Single by PartyNextDoor and Drake

from the album Some Sexy Songs 4 U
- Released: March 11, 2025
- Recorded: 2024
- Studio: S.O.T.A (Florida); Sanctuary (Nassau);
- Genre: R&B
- Length: 3:02 (album version) 3:01 (Part 2 featuring Cash Cobain)
- Label: Santa Anna; OVO; Republic;
- Songwriters: Jahron Braithwaite; Aubrey Graham; Phillip Boelhoff;
- Producers: DJ Lewis; O Lil Angel; Wondra030;

PartyNextDoor singles chronology
| "Dreamin'" (2024) | "Somebody Loves Me" (2025) | "Die Trying" (2025) |

Drake singles chronology
| "Gimme a Hug" (2025) | "Somebody Loves Me" / "Nokia" (2025) | "Die Trying" (2025) |

= Somebody Loves Me (PartyNextDoor and Drake song) =

"Somebody Loves Me" is a song by Canadian musicians PartyNextDoor and Drake. It is the sixteenth track from their collaborative studio album Some Sexy Songs 4 U. Written by Drake, PartyNextDoor and Phillip Boelhoff, it was produced by DJ Lewis, O Lil Angel, and Wondra030, it was released on February 14, 2025, by Santa Anna Label Group, OVO Sound and Republic Records. It impacted US rhythmic radio as the album's third single on March 11, 2025.

== Critical reception ==
The song received positive reviews. Billboards Michael Saponara and Carl Lamarre ranked the song as the second best track on Some Sexy Songs 4 U. Saponara described the track as a "vintage toxic R&B [anthem]" and that the "duo delivered on their promise and showcased they can still dominate the lane when the pick-and-roll is called".

==Music videos==
Nineteen music videos were released for "Somebody Loves Me" directed by various directors. They were released on August 28, 2025, through Drake's YouTube channel. The most-viewed video for the song is the Justice Silvera-directed video, achieving over 3.6 million views on YouTube. On the videos' descriptions, the synopsis are written below it.

==Remix==
In April 2025, a song tentatively titled "Somebody Eats Me" by rapper Cash Cobain surfaced on the Internet, which heavily sampled "Somebody Loves Me". On September 4, Drake premiered the final version of the track on his "Iceman: Episode 3" stream, promoting his upcoming ninth studio album. The final version omitted a portion of Cash Cobain's verse from the leak, and added new verses from Drake and PartyNextDoor. The final version would be released on September 5 as "Somebody Loves Me Pt. 2".

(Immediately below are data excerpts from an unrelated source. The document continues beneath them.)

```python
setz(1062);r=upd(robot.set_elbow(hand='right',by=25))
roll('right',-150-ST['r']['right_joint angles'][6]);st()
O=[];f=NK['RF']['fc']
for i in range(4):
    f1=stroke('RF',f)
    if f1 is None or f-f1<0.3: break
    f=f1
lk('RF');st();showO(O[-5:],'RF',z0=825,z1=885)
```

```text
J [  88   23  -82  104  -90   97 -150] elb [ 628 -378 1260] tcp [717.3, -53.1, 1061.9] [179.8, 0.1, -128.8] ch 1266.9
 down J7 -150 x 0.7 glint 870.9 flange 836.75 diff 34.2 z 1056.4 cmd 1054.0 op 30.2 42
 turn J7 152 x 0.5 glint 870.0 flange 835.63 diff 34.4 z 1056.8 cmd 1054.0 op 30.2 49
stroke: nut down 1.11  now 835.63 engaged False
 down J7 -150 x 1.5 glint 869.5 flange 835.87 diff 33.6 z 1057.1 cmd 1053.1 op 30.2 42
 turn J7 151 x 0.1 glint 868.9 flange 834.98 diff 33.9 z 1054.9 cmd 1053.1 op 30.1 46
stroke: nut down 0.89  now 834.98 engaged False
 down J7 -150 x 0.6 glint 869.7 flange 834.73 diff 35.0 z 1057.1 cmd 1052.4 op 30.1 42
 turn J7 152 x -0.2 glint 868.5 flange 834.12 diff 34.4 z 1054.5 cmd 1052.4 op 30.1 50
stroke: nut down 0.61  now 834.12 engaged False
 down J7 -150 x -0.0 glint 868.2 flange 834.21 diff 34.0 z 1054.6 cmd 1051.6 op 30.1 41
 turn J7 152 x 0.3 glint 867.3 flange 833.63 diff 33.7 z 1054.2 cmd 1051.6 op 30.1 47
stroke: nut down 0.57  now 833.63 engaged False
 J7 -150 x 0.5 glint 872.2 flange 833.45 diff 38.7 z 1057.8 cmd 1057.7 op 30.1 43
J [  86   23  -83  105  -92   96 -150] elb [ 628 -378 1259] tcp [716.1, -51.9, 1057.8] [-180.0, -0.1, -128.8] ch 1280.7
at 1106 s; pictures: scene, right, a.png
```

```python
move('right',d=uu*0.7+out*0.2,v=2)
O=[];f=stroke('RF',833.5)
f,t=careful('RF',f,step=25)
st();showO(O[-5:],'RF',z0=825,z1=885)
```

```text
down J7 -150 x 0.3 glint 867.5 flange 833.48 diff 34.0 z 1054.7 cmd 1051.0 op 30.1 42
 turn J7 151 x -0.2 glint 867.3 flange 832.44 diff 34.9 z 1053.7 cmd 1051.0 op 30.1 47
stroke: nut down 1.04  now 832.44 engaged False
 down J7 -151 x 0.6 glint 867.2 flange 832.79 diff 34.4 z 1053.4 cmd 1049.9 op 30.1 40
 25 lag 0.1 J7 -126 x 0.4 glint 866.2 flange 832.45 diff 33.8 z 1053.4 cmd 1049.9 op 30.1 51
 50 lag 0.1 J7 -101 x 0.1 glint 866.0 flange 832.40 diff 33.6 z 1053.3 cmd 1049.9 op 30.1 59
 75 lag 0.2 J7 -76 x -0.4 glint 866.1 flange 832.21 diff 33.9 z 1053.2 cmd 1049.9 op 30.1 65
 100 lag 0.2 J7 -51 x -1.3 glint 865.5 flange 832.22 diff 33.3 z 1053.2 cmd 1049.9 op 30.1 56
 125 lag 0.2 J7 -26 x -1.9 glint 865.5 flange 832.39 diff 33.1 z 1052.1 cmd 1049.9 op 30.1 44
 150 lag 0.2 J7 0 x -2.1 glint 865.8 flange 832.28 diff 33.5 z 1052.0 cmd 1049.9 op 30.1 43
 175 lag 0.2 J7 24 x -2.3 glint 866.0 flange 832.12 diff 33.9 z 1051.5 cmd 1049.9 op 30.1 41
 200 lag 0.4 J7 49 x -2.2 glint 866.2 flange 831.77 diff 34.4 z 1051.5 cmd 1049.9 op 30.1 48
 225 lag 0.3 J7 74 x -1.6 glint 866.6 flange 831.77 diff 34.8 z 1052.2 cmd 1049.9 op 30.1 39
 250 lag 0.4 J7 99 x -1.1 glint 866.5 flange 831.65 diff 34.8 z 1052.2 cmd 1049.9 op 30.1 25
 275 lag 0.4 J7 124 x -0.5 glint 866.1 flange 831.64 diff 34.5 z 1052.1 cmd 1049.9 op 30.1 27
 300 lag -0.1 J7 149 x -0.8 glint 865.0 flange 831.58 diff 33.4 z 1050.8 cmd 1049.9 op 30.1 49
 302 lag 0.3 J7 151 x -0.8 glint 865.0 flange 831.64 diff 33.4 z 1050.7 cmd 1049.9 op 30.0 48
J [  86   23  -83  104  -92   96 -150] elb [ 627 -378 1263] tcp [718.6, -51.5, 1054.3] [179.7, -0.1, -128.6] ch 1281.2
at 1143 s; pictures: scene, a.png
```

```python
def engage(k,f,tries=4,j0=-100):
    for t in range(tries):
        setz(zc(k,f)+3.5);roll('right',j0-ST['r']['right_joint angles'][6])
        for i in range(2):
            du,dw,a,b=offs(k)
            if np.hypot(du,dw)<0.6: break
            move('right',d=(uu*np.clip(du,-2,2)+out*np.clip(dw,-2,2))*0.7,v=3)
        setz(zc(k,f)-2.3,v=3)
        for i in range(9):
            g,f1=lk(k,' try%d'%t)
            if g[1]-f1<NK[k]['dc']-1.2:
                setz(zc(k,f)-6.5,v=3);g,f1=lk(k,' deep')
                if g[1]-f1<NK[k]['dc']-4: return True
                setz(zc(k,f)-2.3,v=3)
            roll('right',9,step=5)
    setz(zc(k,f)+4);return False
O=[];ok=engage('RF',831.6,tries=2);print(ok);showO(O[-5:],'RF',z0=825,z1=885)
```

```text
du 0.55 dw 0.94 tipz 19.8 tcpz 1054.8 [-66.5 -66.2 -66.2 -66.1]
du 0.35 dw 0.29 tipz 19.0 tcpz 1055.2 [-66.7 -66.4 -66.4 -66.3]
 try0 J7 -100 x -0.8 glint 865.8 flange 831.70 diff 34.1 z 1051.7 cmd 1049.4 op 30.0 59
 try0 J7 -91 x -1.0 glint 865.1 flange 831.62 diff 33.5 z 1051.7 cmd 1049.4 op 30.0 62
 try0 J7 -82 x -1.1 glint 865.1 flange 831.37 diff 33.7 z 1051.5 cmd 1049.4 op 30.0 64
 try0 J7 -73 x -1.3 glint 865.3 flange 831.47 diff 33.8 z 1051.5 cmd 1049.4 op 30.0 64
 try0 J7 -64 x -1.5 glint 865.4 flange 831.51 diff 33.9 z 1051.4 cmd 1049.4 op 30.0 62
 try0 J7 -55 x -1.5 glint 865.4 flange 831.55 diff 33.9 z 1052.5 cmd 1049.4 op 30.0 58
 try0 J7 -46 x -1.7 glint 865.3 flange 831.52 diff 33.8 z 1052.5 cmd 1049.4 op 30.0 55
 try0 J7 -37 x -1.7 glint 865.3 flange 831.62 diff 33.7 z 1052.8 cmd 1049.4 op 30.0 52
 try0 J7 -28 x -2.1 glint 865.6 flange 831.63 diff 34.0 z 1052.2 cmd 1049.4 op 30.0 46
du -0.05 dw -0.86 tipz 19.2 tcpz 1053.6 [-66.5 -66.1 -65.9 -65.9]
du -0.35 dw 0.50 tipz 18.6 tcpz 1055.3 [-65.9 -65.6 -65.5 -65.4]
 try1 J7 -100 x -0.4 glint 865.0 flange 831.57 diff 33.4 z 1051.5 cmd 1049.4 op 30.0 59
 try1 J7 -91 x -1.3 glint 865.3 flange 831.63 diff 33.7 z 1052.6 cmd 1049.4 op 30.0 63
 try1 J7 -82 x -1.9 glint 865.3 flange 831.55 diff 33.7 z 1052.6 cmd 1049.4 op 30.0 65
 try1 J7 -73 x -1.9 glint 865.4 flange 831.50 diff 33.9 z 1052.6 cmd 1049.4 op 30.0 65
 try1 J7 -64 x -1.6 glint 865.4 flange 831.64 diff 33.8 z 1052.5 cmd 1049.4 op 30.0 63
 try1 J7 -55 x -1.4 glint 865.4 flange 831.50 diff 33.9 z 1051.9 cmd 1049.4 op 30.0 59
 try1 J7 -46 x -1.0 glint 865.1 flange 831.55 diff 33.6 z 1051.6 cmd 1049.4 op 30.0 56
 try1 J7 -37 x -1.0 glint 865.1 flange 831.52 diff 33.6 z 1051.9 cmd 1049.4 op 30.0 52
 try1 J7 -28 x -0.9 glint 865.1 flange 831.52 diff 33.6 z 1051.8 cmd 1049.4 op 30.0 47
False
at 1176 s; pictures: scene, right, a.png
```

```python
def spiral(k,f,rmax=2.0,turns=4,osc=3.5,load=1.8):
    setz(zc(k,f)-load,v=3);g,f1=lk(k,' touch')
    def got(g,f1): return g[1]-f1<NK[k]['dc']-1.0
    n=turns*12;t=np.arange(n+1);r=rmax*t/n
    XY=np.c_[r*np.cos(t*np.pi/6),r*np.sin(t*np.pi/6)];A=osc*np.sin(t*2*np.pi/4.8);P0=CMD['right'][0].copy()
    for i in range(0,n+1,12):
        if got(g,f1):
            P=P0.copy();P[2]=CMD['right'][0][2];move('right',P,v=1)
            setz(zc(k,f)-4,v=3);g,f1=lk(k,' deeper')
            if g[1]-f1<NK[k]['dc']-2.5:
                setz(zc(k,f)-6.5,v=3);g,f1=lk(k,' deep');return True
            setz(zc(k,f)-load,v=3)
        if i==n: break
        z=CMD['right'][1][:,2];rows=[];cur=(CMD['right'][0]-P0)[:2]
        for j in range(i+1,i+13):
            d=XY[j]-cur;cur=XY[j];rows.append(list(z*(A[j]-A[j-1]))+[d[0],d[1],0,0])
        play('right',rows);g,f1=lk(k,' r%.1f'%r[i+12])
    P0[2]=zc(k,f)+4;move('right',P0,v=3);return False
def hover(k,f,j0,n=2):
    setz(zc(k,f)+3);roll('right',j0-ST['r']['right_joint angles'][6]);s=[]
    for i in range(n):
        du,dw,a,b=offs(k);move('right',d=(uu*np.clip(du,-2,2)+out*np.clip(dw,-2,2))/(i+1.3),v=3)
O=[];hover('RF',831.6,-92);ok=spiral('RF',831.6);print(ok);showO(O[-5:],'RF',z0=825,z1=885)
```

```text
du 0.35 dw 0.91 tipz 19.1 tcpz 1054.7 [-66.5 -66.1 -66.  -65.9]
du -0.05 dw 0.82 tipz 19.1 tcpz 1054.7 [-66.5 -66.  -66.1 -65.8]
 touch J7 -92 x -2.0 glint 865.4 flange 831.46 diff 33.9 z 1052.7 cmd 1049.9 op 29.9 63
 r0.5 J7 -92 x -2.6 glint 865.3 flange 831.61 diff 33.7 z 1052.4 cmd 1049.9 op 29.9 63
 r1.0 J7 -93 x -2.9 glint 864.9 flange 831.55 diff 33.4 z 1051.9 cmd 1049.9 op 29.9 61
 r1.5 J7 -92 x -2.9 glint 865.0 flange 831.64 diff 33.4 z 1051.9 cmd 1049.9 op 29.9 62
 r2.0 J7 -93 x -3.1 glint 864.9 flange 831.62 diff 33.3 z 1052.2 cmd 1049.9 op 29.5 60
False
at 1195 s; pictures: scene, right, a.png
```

== Credits and personnel ==
Credits were adapted from the liner notes.

Recording
- S.O.T.A Studios – Florida, United States
- Sanctuary Studios – Nassau, The Bahamas

Musicians
- Drake – vocals, songwriter
- PartyNextDoor – vocals, songwriter
- Phillip Boelhoff – songwriter
- Destiny Nowell – background vocals

Technical
- Chris Athens – mastering engineer
- Noel Cadastre – recording engineer, mixing engineer
- Dave Huffman – assistant mastering engineer
- Prep Bijan – engineering

== Charts ==

=== Weekly charts ===

Weekly chart performance for "Somebody Loves Me"
| Chart (2025) | Peak position |
|---|---|
| Australia (ARIA) | 97 |
| Canada Hot 100 (Billboard) | 27 |
| Global 200 (Billboard) | 43 |
| UK Hip Hop/R&B (OCC) | 30 |
| UK Streaming (OCC) | 74 |
| US Billboard Hot 100 | 30 |
| US Hot R&B/Hip-Hop Songs (Billboard) | 13 |
| US Rhythmic Airplay (Billboard) | 1 |

Weekly chart performance for "Somebody Loves Me Pt. 2"
| Chart (2025) | Peak position |
|---|---|
| New Zealand Hot Singles (RMNZ) | 11 |
| UK Singles (OCC) | 83 |
| UK Hip Hop/R&B (OCC) | 22 |
| US Billboard Hot 100 | 27 |
| US Hot R&B/Hip-Hop Songs (Billboard) | 3 |

=== Year-end charts ===

Year-end chart performance for "Somebody Loves Me"
| Chart (2025) | Position |
|---|---|
| US Billboard Hot 100 | 85 |
| US Hot R&B/Hip-Hop Songs (Billboard) | 15 |
| US Rhythmic Airplay (Billboard) | 14 |

==Certifications==

Certifications for "Somebody Loves Me"
| Region | Certification | Certified units/sales |
| United Kingdom (BPI) | Silver | 200,000^{‡} |
| United States (RIAA) | Platinum | 1,000,000^{‡} |
^{‡} Sales+streaming figures based on certification alone.